B. Procedural Background

Ornelas sued Trooper Lovewell in the United States District Court for the District of Kansas, alleging that Trooper Lovewell had violated his Fourth Amendment right against unreasonable seizure by using excessive force. 2 The district court granted Trooper Lovewell’s motion for summary judgment, concluding that *721 Trooper Lovewell was entitled to qualified immunity because Ornelas had not shown a violation of a constitutional right and, even if he had, he could not prove that Trooper Lovewell had violated a clearly established constitutional right. Ornelas now appeals this ruling.

DISCUSSION

We review de novo a district court’s grant of summary judgment on the basis of qualified immunity. Puller v. Baca, 781 F.3d 1190, 1196 (10th Cir.2015). As in traditional summary judgment, we view the evidence in the light most favorable to the non-moving party. Cortez v. McCauley, 478 F.3d 1108, 1115 (10th Cir.2007) (en banc). But “[bjecause of the underlying purposes of qualified immunity, we review summary judgment orders deciding qualified immunity questions differently from other summary judgment decisions.” Id. at 1114 (quoting Medina v. Cram, 252 F.3d 1124, 1128 (10th Cir.2001)) (internal quotation marks omitted). "When a defendant asserts qualified immunity, the onus is on the plaintiff to demonstrate “(1) that the official violated a statutory or constitutional right, and (2) that the right was ‘clearly established’ at the time of the challenged conduct.” Ashcroft v. al-Kidd, 563 U.S. 731, 131 S.Ct. 2074, 2080, 179 L.Ed.2d 1149 (2011). "When reviewing a summary judgment order, the Supreme Court has counseled that we may decide “which of the two prongs of the qualified immunity analysis should be addressed first in light of the circumstances in the particular case at hand.” Pearson v. Callahan, 555 U.S. 223, 236, 129 S.Ct. 808, 172 L.Ed.2d 565 (2009).

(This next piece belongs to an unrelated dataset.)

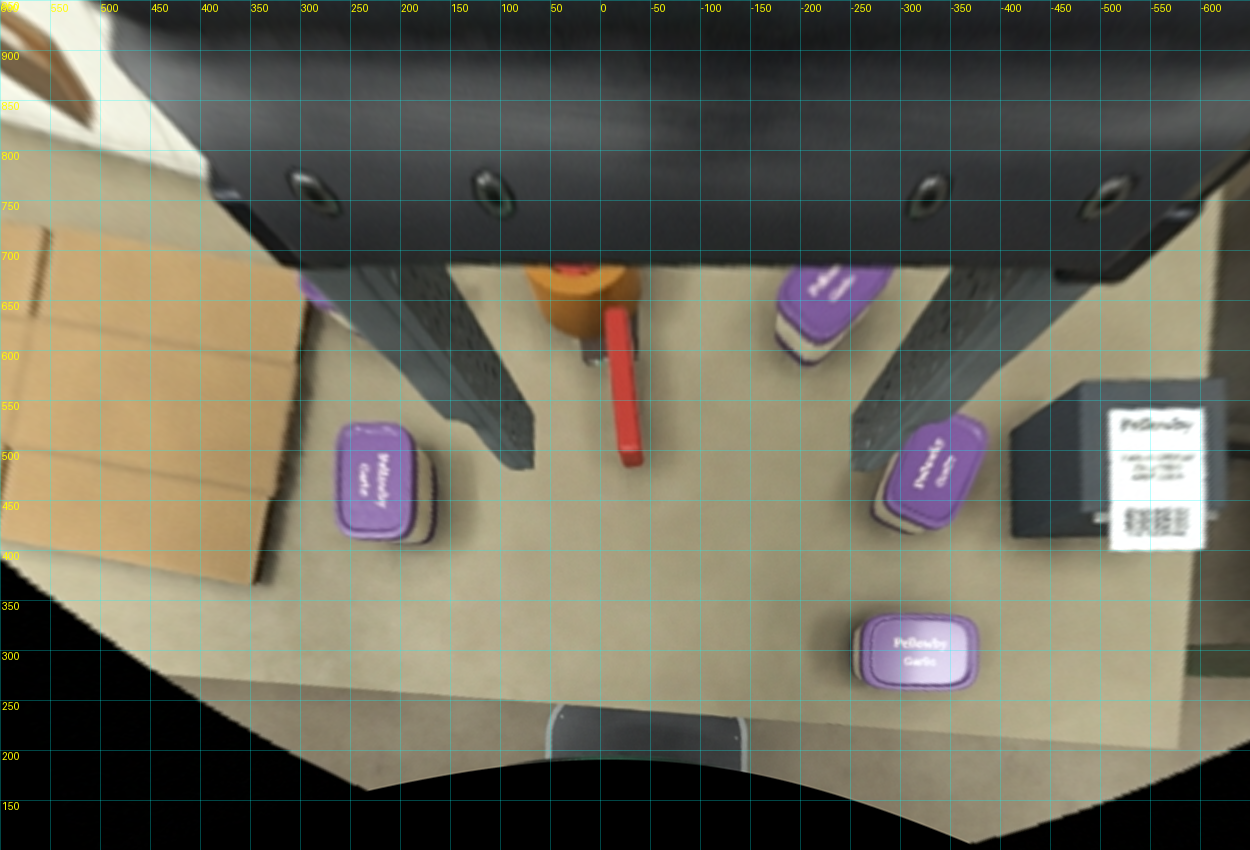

Given the freedom to make this choice, we will first examine what makes a right clearly established. To demonstrate the infringement of a clearly established right, Ornelas must either direct us to “an on-point Supreme Court or published Tenth Circuit decision” or demonstrate that “the clearly established weight of authority from other courts [has] found the law to be as [he] maintains.” Quinn, 780 F.3d at 1005 (quoting Weise v. Casper, 593 F.3d 1163, 1167 (10th Cir.2010)) (internal quotation marks omitted). The case or cases must then allow us to conclude that “every ‘reasonable official would have understood that what he [was] doing violate[d] [a clearly established] right.’” Ashcroft, 131 S.Ct. at 2083 (quoting Anderson v. Creighton, 483 U.S. 635, 640, 107 S.Ct. 3034, 97 L.Ed.2d 523 (1987)). The facts of the case or cases need not be exactly the same as Ornelas’s.